Chapelinho de palha de grandes abas e de grandes fitas atirado para a nuca e preso ao queixo, em baixo, por um elástico de seda que lhe flagiciava as carnezinhas tenras; calcinha pelo joelho, cinto de mulher e bengalinha à mão, vai o Antoniquinho, com os seus três anos de idade, pela rua Gonçalves Dias, arrebatado pela pressa elegante da sua mamãe.
Seguro pela mão esquerda, com a bengalinha na direita, debalde procura o pequenito deter-se diante das vitrinas, para ver os manequins, os macacos de veludo, os ursos de pelúcia, os cavalinhos de pau, as coisas galantes ou vistosas que lhe encantam os olhos. A boquita quase do tamanho do pipo de borracha de que prescindira no ano anterior, não se cansa de papaguear. As suas perguntas, que são as mais ingênuas e atrapalhantes, ficam, porém, sem resposta. D. Odette vai, apressada, sem saber mesmo o motivo, e não pode prestar atenção, ao mesmo tempo, à gentileza dos conhecidos, que a saúdam atenciosos, e à insaciável curiosidade do Antonico.

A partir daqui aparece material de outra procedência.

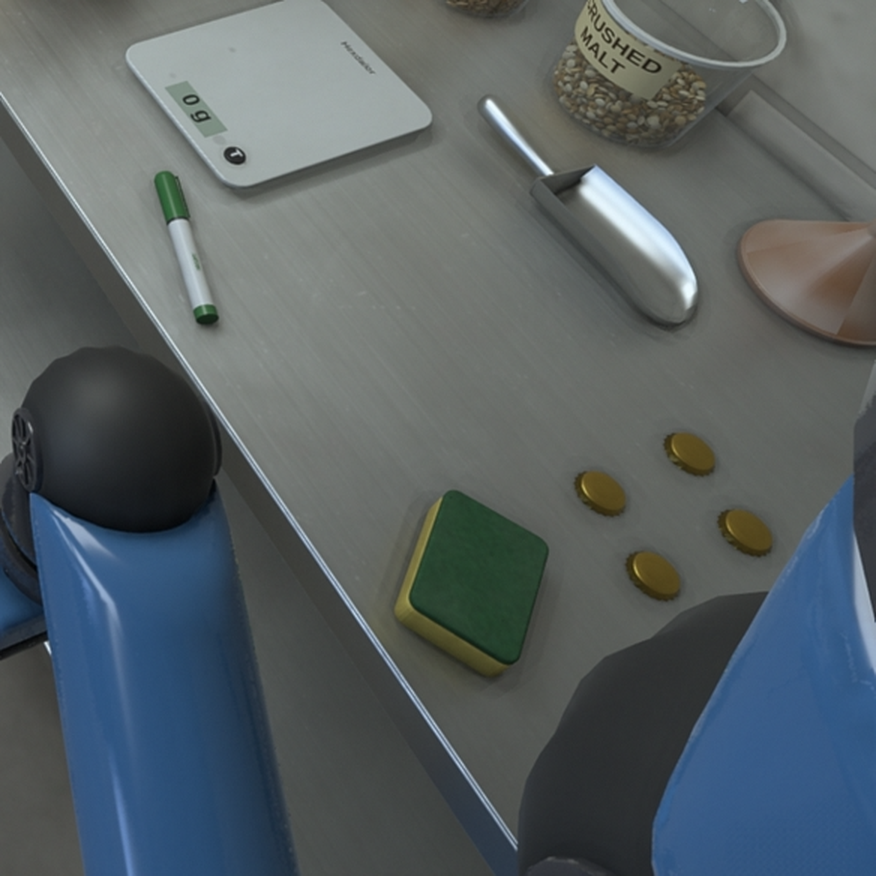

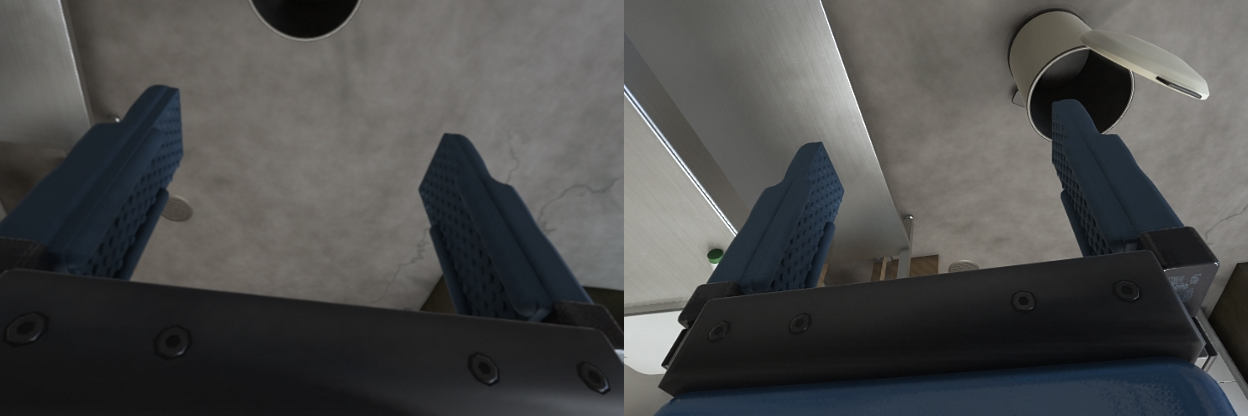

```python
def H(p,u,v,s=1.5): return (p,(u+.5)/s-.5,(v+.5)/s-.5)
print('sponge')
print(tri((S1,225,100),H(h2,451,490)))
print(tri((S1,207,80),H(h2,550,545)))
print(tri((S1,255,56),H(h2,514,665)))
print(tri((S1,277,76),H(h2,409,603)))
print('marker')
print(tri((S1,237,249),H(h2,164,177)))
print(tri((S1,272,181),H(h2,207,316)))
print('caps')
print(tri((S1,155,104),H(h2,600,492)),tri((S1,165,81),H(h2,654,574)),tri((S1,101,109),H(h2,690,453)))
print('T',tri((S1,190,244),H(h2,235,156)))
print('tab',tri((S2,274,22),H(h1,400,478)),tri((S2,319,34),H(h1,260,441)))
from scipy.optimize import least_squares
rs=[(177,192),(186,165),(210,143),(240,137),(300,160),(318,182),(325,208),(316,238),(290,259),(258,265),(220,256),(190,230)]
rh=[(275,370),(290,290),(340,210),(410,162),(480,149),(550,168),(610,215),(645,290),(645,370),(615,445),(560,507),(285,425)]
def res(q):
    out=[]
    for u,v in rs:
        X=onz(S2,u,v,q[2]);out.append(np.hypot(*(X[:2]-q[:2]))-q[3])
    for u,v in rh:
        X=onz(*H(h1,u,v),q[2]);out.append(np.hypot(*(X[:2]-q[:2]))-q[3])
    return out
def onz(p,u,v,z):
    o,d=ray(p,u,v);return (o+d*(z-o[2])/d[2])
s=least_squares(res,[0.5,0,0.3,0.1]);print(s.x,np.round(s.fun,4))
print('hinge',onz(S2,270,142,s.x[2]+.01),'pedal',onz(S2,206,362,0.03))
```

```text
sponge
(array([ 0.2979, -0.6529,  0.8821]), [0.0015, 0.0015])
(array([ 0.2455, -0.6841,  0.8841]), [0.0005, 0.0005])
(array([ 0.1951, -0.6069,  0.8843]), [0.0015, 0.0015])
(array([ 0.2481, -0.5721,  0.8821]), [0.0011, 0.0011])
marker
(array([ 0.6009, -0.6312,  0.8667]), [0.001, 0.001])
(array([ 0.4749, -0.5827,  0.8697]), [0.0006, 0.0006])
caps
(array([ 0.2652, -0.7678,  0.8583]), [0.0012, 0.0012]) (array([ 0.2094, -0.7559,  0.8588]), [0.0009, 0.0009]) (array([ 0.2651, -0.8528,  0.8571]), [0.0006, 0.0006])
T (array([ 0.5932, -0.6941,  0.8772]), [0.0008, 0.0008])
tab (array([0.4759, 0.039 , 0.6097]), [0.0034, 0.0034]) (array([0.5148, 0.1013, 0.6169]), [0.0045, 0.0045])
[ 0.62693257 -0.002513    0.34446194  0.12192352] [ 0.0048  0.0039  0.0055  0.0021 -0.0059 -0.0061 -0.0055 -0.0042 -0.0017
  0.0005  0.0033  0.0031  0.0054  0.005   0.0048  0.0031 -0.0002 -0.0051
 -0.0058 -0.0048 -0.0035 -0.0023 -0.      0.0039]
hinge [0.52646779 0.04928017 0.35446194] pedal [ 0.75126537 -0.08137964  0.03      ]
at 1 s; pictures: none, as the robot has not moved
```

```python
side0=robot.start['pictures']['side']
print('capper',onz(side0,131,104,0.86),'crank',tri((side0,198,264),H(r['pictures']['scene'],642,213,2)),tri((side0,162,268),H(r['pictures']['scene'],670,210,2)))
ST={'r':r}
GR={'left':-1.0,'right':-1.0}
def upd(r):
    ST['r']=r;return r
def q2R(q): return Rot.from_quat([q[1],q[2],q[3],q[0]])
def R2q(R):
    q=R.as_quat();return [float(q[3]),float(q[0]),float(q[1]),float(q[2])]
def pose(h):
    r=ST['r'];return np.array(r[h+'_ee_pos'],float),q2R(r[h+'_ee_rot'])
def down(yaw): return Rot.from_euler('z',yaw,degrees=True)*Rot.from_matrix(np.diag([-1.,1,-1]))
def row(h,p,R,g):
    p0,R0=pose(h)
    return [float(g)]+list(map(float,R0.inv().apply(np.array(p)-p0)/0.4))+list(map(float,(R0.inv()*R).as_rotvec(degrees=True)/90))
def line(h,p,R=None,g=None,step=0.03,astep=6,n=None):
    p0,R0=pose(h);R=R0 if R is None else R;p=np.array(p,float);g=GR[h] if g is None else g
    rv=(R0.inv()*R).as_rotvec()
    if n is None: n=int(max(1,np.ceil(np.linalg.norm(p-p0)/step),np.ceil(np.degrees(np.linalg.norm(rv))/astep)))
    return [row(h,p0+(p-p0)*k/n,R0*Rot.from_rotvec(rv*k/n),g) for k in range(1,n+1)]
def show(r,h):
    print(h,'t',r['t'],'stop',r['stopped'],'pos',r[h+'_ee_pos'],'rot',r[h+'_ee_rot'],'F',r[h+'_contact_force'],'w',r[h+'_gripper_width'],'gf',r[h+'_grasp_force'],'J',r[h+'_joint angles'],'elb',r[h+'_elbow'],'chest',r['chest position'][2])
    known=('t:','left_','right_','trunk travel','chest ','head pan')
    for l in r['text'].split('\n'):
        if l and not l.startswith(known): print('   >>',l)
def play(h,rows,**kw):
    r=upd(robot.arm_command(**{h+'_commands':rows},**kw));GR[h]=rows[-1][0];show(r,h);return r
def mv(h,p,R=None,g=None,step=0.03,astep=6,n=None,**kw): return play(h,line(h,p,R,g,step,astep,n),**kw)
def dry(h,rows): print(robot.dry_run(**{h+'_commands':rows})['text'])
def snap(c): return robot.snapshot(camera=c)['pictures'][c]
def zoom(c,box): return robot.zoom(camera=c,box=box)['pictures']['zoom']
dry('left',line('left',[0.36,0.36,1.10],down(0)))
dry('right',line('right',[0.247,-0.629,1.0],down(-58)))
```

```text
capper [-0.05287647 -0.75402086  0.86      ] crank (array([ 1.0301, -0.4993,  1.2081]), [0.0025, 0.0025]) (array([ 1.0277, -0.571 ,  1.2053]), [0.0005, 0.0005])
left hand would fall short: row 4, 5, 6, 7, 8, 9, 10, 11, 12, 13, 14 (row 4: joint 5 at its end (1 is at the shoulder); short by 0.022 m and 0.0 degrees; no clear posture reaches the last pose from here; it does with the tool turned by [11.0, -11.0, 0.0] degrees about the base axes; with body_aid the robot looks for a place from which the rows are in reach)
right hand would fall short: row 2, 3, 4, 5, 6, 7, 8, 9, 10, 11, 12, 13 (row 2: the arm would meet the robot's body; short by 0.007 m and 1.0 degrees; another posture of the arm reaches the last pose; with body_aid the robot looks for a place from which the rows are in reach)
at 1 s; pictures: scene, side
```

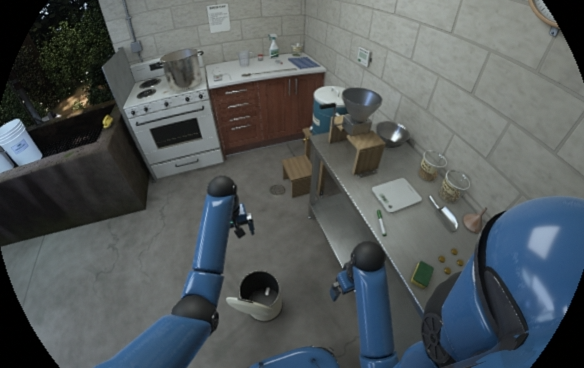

De repente, com a atenção despertada por um rico vestido de passeio, a moça estaca, sem abandonar a mão do pequeno, diante de um mostruário de modista. Desinteressado das modas, Antonico prefere olhar uma vitrina da casa de flores e aves, que fica ao lado, e em que se vê, perto de um casal de grandes galinhas pretas, alguns ovos de raça. Sem outra coisa a perguntar no momento, o pirralho ergue os olhos muito negros e muito vivos, indagando, em voz cantada e doce, como a de um anjo:
- Mamãe, galinha preta põe ovo branco?
D. Odete não lhe responde; toma-lhe da mãozinha tenra, miúda como um jasmim, e parte, de novo, apressada. Adiante, porém, com a rapidez da marcha, Antonico atrapalha-se com a sua bengala de dois palmos de cumprimento, enfia-a entre as perninhas nuas, tropeça, rodopia, e vai ao chão, esfregando os joelhinhos no asfalto. Vem-lhe uma vontade de chorar, mais do susto do que da queda. O beicito treme, abotoando num cravo. D. Odete prevê, porém, o berreiro, suspende-o do solo pela mão, e infunde-lhe coragem, ânimo, dignidade, sacudindo-lhe com o lenço o joelhinho escoriado:
- Não chore, meu filho, não chore!
E sem dar pelo que dizia:
- Seja "homem", como sua mãe!
Fonte:
Humberto de Campos. Serpente de Bronze.